Freeze Deep, Train Shallow: Interpretable Layer Allocation for Continued Pre-Training

TL;DR

This paper introduces LayerTracer, a diagnostic framework that interprets layer importance in LLMs, guiding efficient layer freezing strategies for cost-effective continued pre-training.

Contribution

It provides an interpretable method to identify critical layers, demonstrating that training shallow layers while freezing deep layers improves performance and resource efficiency.

Findings

Deep layers are critical for task execution and stable against updates.

Training shallow layers while freezing deep layers outperforms full fine-tuning.

Hybrid models with high-quality modules in deep layers preserve knowledge effectively.

Abstract

Selective layer-wise updates are essential for low-cost continued pre-training of Large Language Models (LLMs), yet determining which layers to freeze or train remains an empirical black-box problem due to the lack of interpretable guidance. To address this issue, we propose LayerTracer, an architecture-agnostic diagnostic framework that reveals the evolution patterns of layer-wise representations and stability by locating task execution positions and quantifying layer sensitivity.
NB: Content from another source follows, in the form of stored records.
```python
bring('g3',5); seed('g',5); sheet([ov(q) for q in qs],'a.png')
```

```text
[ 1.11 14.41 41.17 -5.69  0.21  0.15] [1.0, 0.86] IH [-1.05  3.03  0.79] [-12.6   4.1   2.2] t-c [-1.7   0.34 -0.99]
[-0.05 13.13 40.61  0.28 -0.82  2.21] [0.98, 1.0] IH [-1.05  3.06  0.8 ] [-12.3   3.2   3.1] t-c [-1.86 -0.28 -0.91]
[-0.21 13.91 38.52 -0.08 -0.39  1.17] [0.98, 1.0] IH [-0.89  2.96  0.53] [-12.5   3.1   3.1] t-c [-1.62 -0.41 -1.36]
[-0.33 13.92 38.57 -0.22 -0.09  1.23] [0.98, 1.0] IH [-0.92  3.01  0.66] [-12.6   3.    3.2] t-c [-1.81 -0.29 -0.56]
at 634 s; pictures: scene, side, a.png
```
Analysis results reveal that deep layers act as critical regions for task execution and maintain high stability against disruptive updates. Guided by this finding, we conduct three controlled continued pre-training trials to compare diverse freeze-train strategies, demonstrating that training shallow layers while freezing deep layers consistently outperforms full-parameter fine-tuning and the opposite allocation on both C-Eval and CMMLU benchmarks. We further present a hybrid model case study, which validates that placing high-quality pre-trained modules in deep layers effectively preserves inherent knowledge of the model. This work delivers a low-cost and interpretable solution for resource-constrained teams, offering actionable guidance for layer-wise parameter allocation in continued pre-training and hybrid model construction.